Department of Veterans Affairs headquarters has seen Dec. 23, 2024, in Washington, D.C. (Eric Kayne/Stars and Stripes)
WASHINGTON — The Department of Veterans Affairs will end a controversial mortgage bailout program that provides “last resort” assistance to veterans facing foreclosure and holding VA-backed loans, the agency announced.
The Veterans Affairs Servicing Purchase Program, known as VASP, will close permanently on May 1, after purchasing more than 17,000 delinquent loans valued at nearly $5.5 billion to keep veterans in their homes, the VA said.
Some Republican lawmakers had objected to the program, which was launched last May, because it involves the VA holding the loan in its own portfolio and therefore puts taxpayer money at risk.
“VA’s Veterans Affairs Servicing Purchase Program, which was unilaterally created by [former President Joe Biden’s] administration and lacks congressional authority, will stop accepting new enrollees,” said Peter Kasperowicz, the VA press secretary.
Kasperowicz said the VA decided to end the program because the agency is not set up or intended to be a mortgage loan restructuring service.
Under VASP, delinquent mortgages are restructured at an interest rate of 2.5%, which is well below the average market rate. The national average this week for a 30-year, fixed-rate mortgage is slightly more than 6%, according to BankRate, a consumer financial services company that surveys major lenders weekly.
Closing the year-old program to new enrollees will not affect current participants or mortgage holders who enroll prior to May 1, Kasperowicz said. Veterans do not apply directly for the special refinancing. Mortgage servicers make requests on their behalf after alternative repayment options are exhausted.
“Today, [President Donald Trump’s] administration rightfully put an end to VA’s VASP program,” said Reps. Mike Bost, R-Ill., chairman of the House Veterans’ Affairs Committee, and Derrick Van Orden, R-Wis., chairman of the committee’s subpanel on economic opportunity.
The VA has been unable to prove that individuals will not intentionally miss their mortgage payments to take advantage of a 2.5% interest rate, according to the congressmen.
But Sen. Richard Blumenthal of Connecticut, the top Democrat on the Senate Veterans’ Affairs Committee, described the elimination of VASP as “an act of cruelty and incompetence” toward veterans in severe financial distress who are at risk of losing their homes.
He said VASP was launched after pandemic-era mortgage relief programs expired and mortgage interest rates began to rise.
“This program gives [veterans] last-resort options to avoid the emotional and financial crisis that often leads to homelessness,” Blumenthal said.
But Bost and Van Orden said in a joint statement that House Republicans intend to create a partial claim program to assist veterans facing foreclosure.
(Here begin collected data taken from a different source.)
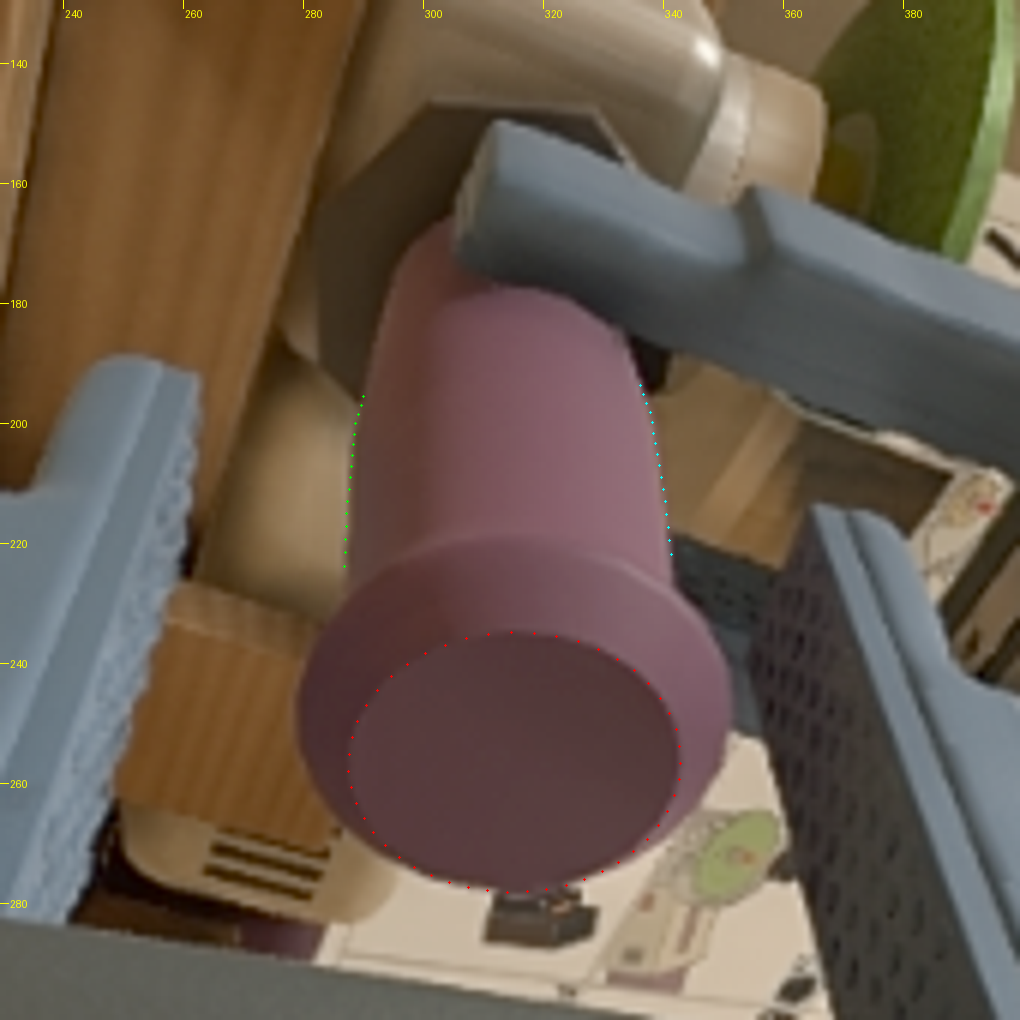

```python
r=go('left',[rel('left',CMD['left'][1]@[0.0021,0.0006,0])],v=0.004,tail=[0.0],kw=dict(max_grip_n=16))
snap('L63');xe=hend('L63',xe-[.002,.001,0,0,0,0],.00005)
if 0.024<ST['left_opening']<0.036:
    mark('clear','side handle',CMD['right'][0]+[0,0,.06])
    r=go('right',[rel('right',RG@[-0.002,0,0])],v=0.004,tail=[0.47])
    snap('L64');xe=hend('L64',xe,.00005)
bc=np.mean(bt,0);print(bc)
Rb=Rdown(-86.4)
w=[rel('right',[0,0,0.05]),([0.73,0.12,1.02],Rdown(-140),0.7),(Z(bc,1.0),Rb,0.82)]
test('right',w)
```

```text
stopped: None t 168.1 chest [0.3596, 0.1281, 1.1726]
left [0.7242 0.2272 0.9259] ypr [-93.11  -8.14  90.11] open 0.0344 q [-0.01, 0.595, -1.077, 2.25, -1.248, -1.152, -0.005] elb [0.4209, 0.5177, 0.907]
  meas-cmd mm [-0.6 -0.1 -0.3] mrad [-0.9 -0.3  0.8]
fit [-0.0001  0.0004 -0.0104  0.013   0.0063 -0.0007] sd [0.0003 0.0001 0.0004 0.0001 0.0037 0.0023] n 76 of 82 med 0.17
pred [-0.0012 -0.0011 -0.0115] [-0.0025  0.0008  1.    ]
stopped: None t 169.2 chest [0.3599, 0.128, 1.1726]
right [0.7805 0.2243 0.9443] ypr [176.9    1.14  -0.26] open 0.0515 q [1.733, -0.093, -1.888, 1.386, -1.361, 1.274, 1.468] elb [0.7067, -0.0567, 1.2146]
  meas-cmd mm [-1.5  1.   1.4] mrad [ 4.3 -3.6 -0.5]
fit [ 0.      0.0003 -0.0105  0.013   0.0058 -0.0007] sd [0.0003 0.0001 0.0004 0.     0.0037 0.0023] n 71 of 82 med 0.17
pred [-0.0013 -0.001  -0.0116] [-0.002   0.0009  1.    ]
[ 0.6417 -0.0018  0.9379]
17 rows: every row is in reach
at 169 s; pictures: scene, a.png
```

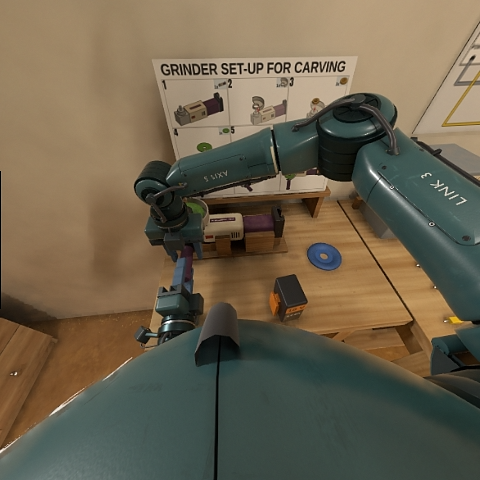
A partial claim program would allow veterans in financial hardship to defer missed payments without immediately facing foreclosure.
“This is the right move by [VA] Secretary [Doug] Collins and the Trump administration to protect the integrity of the VA home loan program, and today’s and tomorrow’s veterans will undoubtedly be better off because of it,” Bost and Van Orden said.
Last month, Van Orden introduced the VA Home Loan Program Reform Act, which would create a partial claim program and authorize the VA secretary to “pay the holder of a loan guaranteed … an amount necessary to avoid the foreclosure of such loan.”
The VA in turn would ensure the VA receives a “secured interest in the property covered by the loan” that serves as collateral, according to the bill’s language.
Housing and veterans groups have urged the VA not to end VASP without having an alternative in place.
There are about 81,000 active-duty service members or veterans who have missed three or more payments on their VA mortgages, according to figures from the Center for Responsible Lending and the National Consumer Law Center, nonprofit consumer protection groups.
The organizations endorsed a partial claim program as a solution to help veterans regain financial footing after falling behind on mortgage payments.